Back in December he probably thought that he was starting to get a squad together that he could maximise it's potential with, but injury has ravaged it, some Saints supporters moan about the lack of a plan B , but truth is Hasenhuttl is too experienced a coach not to have other plans, at the moment he just hasn't got the numbers and experienced players to change much.
But now it seems he might, ironically the lack of a right back means he has to have a rethink and ahead of the game against Chelsea he has given a clue to what might be in his plans.
When asked about the possibility of changing formation Hasenhuttl said:
“Everything is possible.
“Whenever we have played a 4-2-2-2 is it possible to change the shape.
“You want to bring the best players on the pitch and if you have no player in one position then it is always an option to think about a change of shape.
“The most important thing is that you bring the best players on the pitch, this is why we changed to a 4-2-2-2, because we had so many offensive players and we had no positions for them.
“This is why we are always open-minded for everything.”
With no midweek fixture, Hasenhuttl has had time able to work with his side on the training ground and it seems that he has worked more on the tactical side of things than physical effort which could lead to injury:
The Saints boss also pointed out that during games although the shape is 4-4-2, it reverts in and out of differing formations as the situation dictates:
"When we build up with the ball we play as a three sometimes.
“This is not something that is too difficult to change quickly. Especially when you have a week to prepare, it is possible to play as back five, definitely."
So it seems that this is an idea that Ralph is considering.
As I see it i would surmise that he is thinking along these lines.

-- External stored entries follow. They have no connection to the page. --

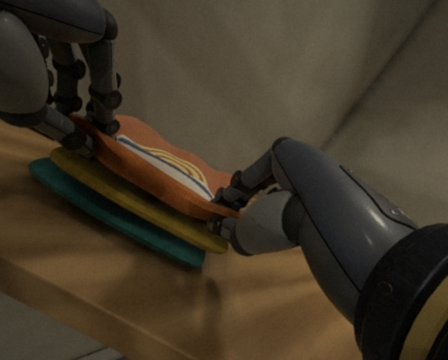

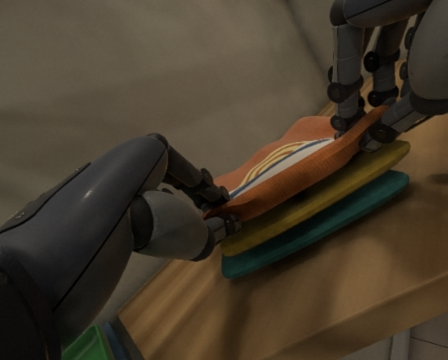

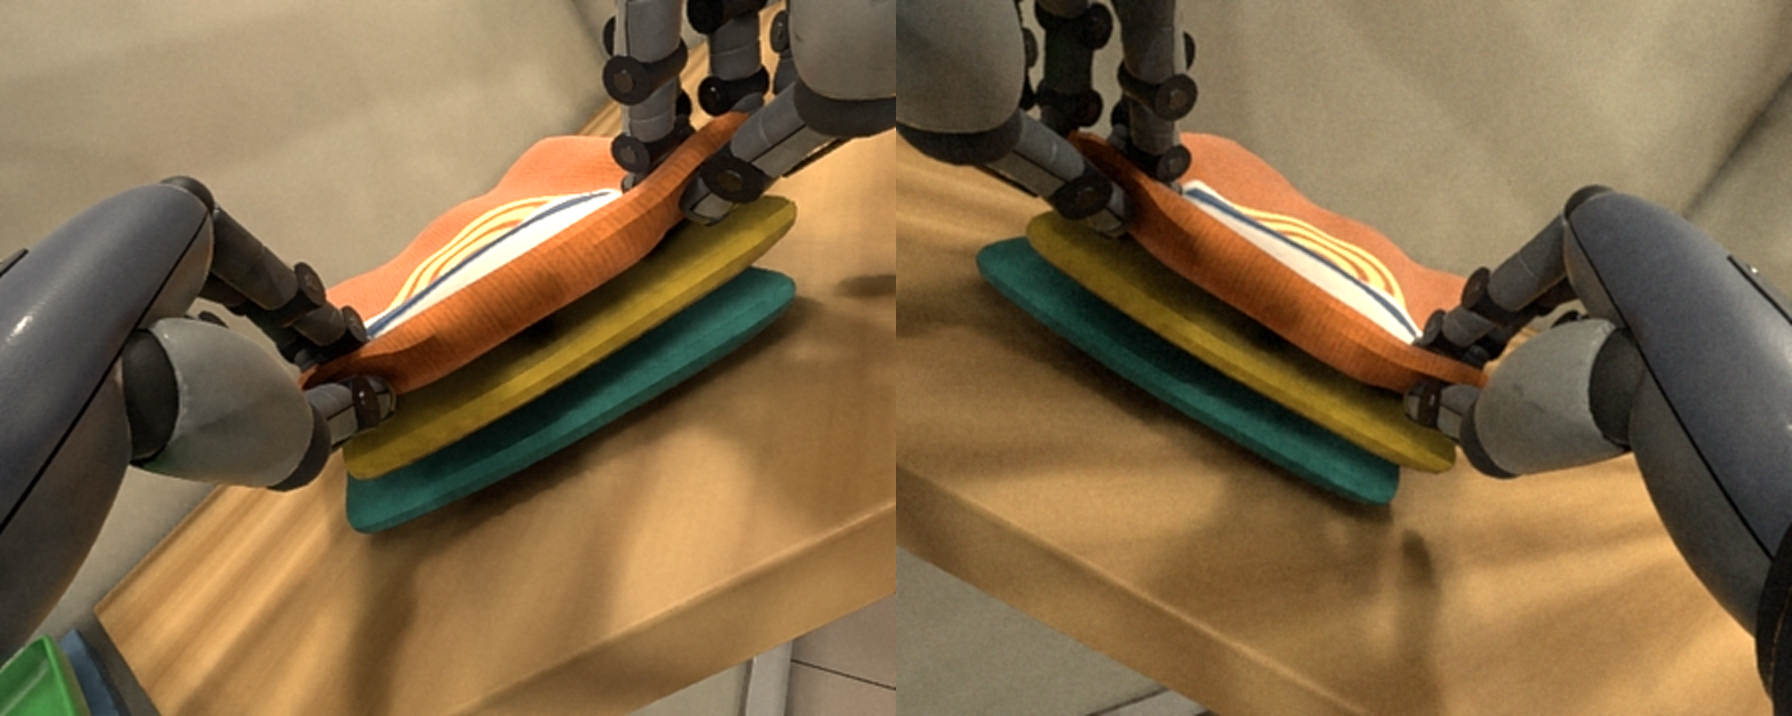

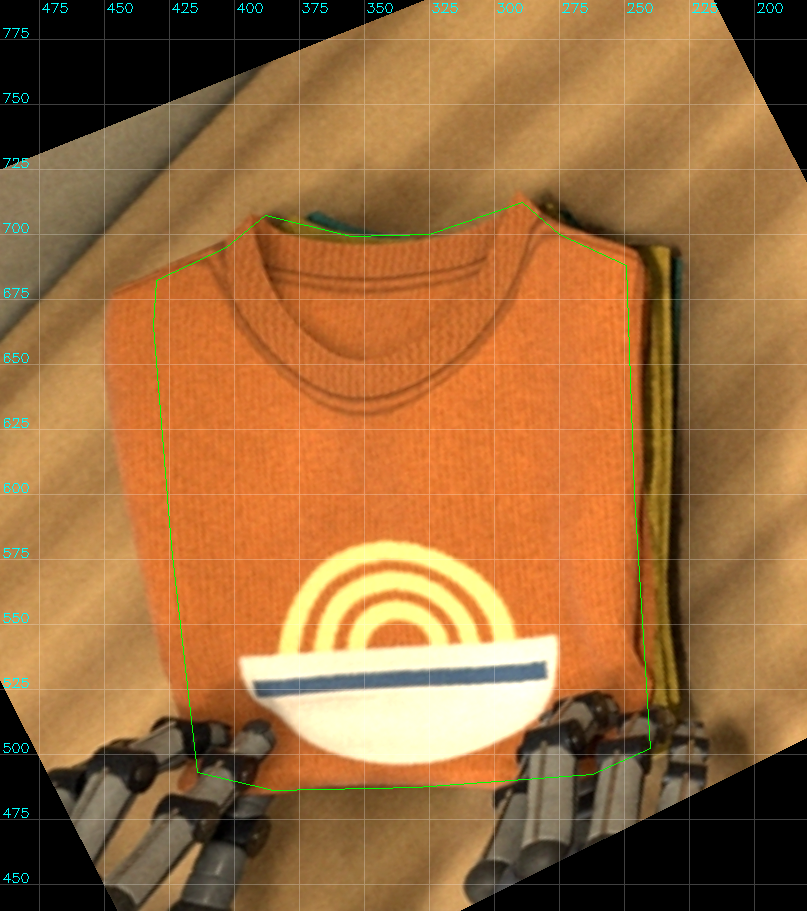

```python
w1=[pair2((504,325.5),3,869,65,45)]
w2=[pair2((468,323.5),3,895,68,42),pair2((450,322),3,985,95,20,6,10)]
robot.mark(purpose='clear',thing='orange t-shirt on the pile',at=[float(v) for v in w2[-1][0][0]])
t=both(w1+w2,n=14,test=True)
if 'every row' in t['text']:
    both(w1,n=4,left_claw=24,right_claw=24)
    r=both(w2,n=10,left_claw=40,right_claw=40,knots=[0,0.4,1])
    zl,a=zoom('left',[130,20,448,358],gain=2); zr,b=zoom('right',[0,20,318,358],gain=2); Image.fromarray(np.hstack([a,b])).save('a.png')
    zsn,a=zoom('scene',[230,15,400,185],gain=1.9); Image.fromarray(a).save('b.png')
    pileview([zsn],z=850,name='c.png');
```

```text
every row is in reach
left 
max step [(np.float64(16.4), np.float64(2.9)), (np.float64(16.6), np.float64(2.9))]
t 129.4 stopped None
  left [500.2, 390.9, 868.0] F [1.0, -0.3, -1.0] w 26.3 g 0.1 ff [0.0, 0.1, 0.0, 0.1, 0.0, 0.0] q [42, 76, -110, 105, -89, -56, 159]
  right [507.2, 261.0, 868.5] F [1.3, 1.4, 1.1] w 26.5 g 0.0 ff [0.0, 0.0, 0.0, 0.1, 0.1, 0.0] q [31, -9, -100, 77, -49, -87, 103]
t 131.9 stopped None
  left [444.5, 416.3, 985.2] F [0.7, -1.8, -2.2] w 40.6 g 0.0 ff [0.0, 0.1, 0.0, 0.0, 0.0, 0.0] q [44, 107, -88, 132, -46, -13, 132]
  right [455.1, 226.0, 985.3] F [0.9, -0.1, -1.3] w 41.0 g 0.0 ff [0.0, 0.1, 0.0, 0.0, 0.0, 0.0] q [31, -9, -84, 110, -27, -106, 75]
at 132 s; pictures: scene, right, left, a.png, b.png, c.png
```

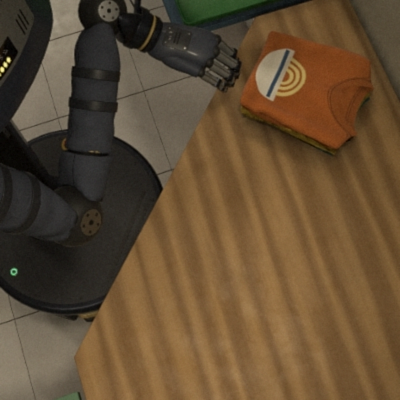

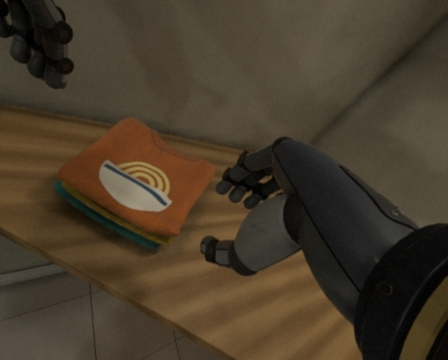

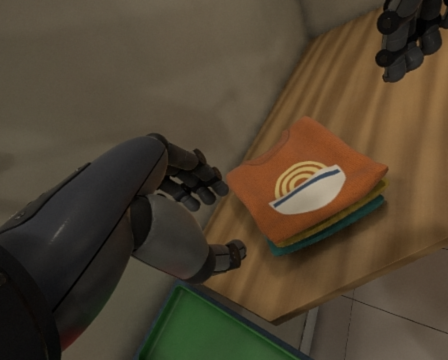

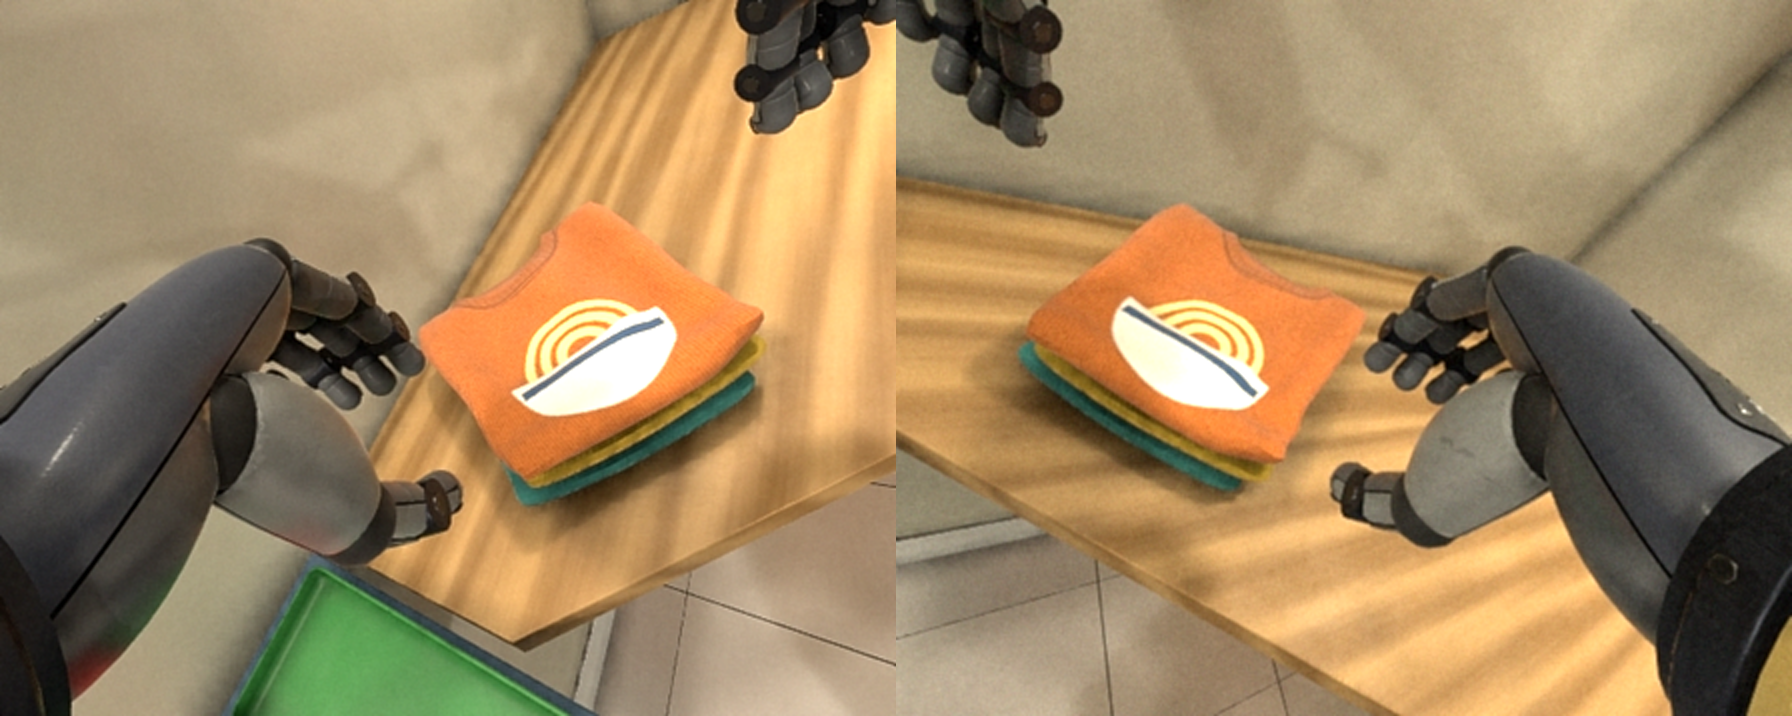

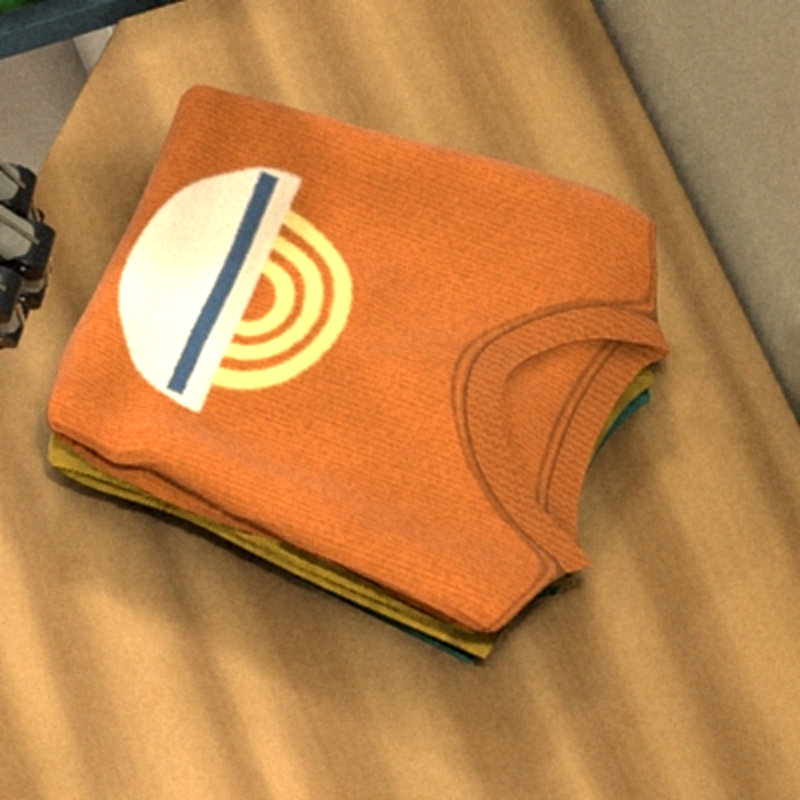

A back three of Bednarek, Vestergaard and Salisu.
Stuart Armstrong on the right and Ryan Bertrand on the left as wing backs as such.
A central three of Oriol Romeu and James Ward Prowse holding the midfield with Tukami Minamino playing just in front of the two strikers, Danny Ings and Che Adams, although the latter might still find Nathan Redmond preferred.
That will still leave a few options on the bench, Redmond, Djenepo & Stephens provide experienced cover in all three areas and then you will have the u and coming Nathan Tella and Dan N'Lundulu and finally a few youngsters.
Obviously the bench isn't as strong as it could be, but it will mean that we do have three substitutions that could adapt and also change the game.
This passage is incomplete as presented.